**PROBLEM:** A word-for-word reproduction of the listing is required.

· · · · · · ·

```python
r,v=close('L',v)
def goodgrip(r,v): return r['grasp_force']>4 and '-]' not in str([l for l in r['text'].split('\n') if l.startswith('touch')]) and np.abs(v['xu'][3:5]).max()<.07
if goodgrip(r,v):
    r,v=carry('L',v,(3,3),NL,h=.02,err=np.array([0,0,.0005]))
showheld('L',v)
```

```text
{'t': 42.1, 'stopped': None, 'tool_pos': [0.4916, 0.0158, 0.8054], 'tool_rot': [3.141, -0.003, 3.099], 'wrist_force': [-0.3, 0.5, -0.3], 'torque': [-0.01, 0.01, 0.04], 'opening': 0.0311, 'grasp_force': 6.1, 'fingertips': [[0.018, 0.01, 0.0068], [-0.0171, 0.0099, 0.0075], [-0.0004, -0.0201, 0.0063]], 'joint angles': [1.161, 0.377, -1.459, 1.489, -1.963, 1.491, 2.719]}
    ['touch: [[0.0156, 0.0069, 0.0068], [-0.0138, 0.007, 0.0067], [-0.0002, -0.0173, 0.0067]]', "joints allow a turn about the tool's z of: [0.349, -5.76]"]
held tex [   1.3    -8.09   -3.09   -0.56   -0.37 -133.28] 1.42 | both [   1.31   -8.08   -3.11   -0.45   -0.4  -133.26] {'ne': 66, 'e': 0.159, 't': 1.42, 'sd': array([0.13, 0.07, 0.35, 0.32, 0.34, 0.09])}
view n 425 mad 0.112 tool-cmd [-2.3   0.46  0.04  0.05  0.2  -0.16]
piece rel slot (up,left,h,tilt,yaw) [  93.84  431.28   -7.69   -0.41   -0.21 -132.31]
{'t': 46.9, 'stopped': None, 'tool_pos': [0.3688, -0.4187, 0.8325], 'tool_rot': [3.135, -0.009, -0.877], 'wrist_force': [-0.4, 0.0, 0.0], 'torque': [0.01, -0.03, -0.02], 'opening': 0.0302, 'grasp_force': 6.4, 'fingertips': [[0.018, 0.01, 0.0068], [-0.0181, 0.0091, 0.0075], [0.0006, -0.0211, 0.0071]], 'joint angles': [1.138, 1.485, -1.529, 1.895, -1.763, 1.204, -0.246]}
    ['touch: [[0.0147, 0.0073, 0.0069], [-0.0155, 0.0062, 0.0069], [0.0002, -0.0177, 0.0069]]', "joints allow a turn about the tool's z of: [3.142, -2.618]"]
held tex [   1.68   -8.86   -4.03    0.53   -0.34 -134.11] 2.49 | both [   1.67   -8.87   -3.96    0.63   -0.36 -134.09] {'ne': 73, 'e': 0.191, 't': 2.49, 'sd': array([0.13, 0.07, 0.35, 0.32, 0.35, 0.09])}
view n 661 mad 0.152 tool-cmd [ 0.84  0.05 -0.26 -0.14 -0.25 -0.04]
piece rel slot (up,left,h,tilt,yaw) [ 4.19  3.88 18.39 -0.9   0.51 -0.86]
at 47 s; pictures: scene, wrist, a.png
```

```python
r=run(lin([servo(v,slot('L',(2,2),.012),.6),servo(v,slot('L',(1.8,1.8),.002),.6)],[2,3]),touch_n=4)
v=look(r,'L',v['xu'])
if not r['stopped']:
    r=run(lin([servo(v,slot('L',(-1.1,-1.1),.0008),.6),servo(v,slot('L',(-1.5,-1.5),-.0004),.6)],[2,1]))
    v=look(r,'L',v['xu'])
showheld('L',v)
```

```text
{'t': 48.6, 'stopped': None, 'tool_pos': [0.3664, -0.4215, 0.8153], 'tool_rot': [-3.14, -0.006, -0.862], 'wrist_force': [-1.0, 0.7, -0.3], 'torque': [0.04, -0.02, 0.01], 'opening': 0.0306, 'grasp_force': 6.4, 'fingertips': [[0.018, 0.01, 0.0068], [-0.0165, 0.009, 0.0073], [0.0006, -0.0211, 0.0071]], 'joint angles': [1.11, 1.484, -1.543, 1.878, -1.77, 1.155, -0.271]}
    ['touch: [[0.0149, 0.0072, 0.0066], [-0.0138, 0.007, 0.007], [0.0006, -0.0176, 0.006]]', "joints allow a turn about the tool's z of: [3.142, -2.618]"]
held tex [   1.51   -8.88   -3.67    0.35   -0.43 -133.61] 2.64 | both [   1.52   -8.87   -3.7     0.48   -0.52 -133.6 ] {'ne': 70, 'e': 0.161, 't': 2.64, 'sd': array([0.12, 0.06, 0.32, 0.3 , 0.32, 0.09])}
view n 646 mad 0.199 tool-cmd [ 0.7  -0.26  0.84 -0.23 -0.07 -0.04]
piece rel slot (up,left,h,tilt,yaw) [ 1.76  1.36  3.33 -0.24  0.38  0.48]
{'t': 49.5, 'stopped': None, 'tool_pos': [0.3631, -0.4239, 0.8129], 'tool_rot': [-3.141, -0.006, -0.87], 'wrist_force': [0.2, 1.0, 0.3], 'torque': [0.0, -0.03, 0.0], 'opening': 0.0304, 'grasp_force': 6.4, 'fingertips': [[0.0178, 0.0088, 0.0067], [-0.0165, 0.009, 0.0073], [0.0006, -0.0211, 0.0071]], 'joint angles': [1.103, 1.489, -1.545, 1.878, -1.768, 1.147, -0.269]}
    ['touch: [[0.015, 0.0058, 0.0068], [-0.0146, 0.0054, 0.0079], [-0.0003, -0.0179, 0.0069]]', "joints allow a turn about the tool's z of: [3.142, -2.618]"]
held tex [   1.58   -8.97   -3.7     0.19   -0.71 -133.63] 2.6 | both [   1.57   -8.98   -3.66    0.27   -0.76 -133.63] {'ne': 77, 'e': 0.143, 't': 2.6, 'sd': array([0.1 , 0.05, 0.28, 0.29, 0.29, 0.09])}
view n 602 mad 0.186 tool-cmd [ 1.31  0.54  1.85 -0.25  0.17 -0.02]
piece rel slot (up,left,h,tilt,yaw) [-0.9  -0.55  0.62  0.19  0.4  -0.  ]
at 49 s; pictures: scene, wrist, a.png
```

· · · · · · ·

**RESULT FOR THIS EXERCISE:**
```python
r,v=close('L',v)
def goodgrip(r,v): return r['grasp_force']>4 and '-]' not in str([l for l in r['text'].split('\n') if l.startswith('touch')]) and np.abs(v['xu'][3:5]).max()<.07
if goodgrip(r,v):
    r,v=carry('L',v,(3,3),NL,h=.02,err=np.array([0,0,.0005]))
showheld('L',v)
```

```text
{'t': 42.1, 'stopped': None, 'tool_pos': [0.4916, 0.0158, 0.8054], 'tool_rot': [3.141, -0.003, 3.099], 'wrist_force': [-0.3, 0.5, -0.3], 'torque': [-0.01, 0.01, 0.04], 'opening': 0.0311, 'grasp_force': 6.1, 'fingertips': [[0.018, 0.01, 0.0068], [-0.0171, 0.0099, 0.0075], [-0.0004, -0.0201, 0.0063]], 'joint angles': [1.161, 0.377, -1.459, 1.489, -1.963, 1.491, 2.719]}
    ['touch: [[0.0156, 0.0069, 0.0068], [-0.0138, 0.007, 0.0067], [-0.0002, -0.0173, 0.0067]]', "joints allow a turn about the tool's z of: [0.349, -5.76]"]
held tex [   1.3    -8.09   -3.09   -0.56   -0.37 -133.28] 1.42 | both [   1.31   -8.08   -3.11   -0.45   -0.4  -133.26] {'ne': 66, 'e': 0.159, 't': 1.42, 'sd': array([0.13, 0.07, 0.35, 0.32, 0.34, 0.09])}
view n 425 mad 0.112 tool-cmd [-2.3   0.46  0.04  0.05  0.2  -0.16]
piece rel slot (up,left,h,tilt,yaw) [  93.84  431.28   -7.69   -0.41   -0.21 -132.31]
{'t': 46.9, 'stopped': None, 'tool_pos': [0.3688, -0.4187, 0.8325], 'tool_rot': [3.135, -0.009, -0.877], 'wrist_force': [-0.4, 0.0, 0.0], 'torque': [0.01, -0.03, -0.02], 'opening': 0.0302, 'grasp_force': 6.4, 'fingertips': [[0.018, 0.01, 0.0068], [-0.0181, 0.0091, 0.0075], [0.0006, -0.0211, 0.0071]], 'joint angles': [1.138, 1.485, -1.529, 1.895, -1.763, 1.204, -0.246]}
    ['touch: [[0.0147, 0.0073, 0.0069], [-0.0155, 0.0062, 0.0069], [0.0002, -0.0177, 0.0069]]', "joints allow a turn about the tool's z of: [3.142, -2.618]"]
held tex [   1.68   -8.86   -4.03    0.53   -0.34 -134.11] 2.49 | both [   1.67   -8.87   -3.96    0.63   -0.36 -134.09] {'ne': 73, 'e': 0.191, 't': 2.49, 'sd': array([0.13, 0.07, 0.35, 0.32, 0.35, 0.09])}
view n 661 mad 0.152 tool-cmd [ 0.84  0.05 -0.26 -0.14 -0.25 -0.04]
piece rel slot (up,left,h,tilt,yaw) [ 4.19  3.88 18.39 -0.9   0.51 -0.86]
at 47 s; pictures: scene, wrist, a.png
```

```python
r=run(lin([servo(v,slot('L',(2,2),.012),.6),servo(v,slot('L',(1.8,1.8),.002),.6)],[2,3]),touch_n=4)
v=look(r,'L',v['xu'])
if not r['stopped']:
    r=run(lin([servo(v,slot('L',(-1.1,-1.1),.0008),.6),servo(v,slot('L',(-1.5,-1.5),-.0004),.6)],[2,1]))
    v=look(r,'L',v['xu'])
showheld('L',v)
```

```text
{'t': 48.6, 'stopped': None, 'tool_pos': [0.3664, -0.4215, 0.8153], 'tool_rot': [-3.14, -0.006, -0.862], 'wrist_force': [-1.0, 0.7, -0.3], 'torque': [0.04, -0.02, 0.01], 'opening': 0.0306, 'grasp_force': 6.4, 'fingertips': [[0.018, 0.01, 0.0068], [-0.0165, 0.009, 0.0073], [0.0006, -0.0211, 0.0071]], 'joint angles': [1.11, 1.484, -1.543, 1.878, -1.77, 1.155, -0.271]}
    ['touch: [[0.0149, 0.0072, 0.0066], [-0.0138, 0.007, 0.007], [0.0006, -0.0176, 0.006]]', "joints allow a turn about the tool's z of: [3.142, -2.618]"]
held tex [   1.51   -8.88   -3.67    0.35   -0.43 -133.61] 2.64 | both [   1.52   -8.87   -3.7     0.48   -0.52 -133.6 ] {'ne': 70, 'e': 0.161, 't': 2.64, 'sd': array([0.12, 0.06, 0.32, 0.3 , 0.32, 0.09])}
view n 646 mad 0.199 tool-cmd [ 0.7  -0.26  0.84 -0.23 -0.07 -0.04]
piece rel slot (up,left,h,tilt,yaw) [ 1.76  1.36  3.33 -0.24  0.38  0.48]
{'t': 49.5, 'stopped': None, 'tool_pos': [0.3631, -0.4239, 0.8129], 'tool_rot': [-3.141, -0.006, -0.87], 'wrist_force': [0.2, 1.0, 0.3], 'torque': [0.0, -0.03, 0.0], 'opening': 0.0304, 'grasp_force': 6.4, 'fingertips': [[0.0178, 0.0088, 0.0067], [-0.0165, 0.009, 0.0073], [0.0006, -0.0211, 0.0071]], 'joint angles': [1.103, 1.489, -1.545, 1.878, -1.768, 1.147, -0.269]}
    ['touch: [[0.015, 0.0058, 0.0068], [-0.0146, 0.0054, 0.0079], [-0.0003, -0.0179, 0.0069]]', "joints allow a turn about the tool's z of: [3.142, -2.618]"]
held tex [   1.58   -8.97   -3.7     0.19   -0.71 -133.63] 2.6 | both [   1.57   -8.98   -3.66    0.27   -0.76 -133.63] {'ne': 77, 'e': 0.143, 't': 2.6, 'sd': array([0.1 , 0.05, 0.28, 0.29, 0.29, 0.09])}
view n 602 mad 0.186 tool-cmd [ 1.31  0.54  1.85 -0.25  0.17 -0.02]
piece rel slot (up,left,h,tilt,yaw) [-0.9  -0.55  0.62  0.19  0.4  -0.  ]
at 49 s; pictures: scene, wrist, a.png
```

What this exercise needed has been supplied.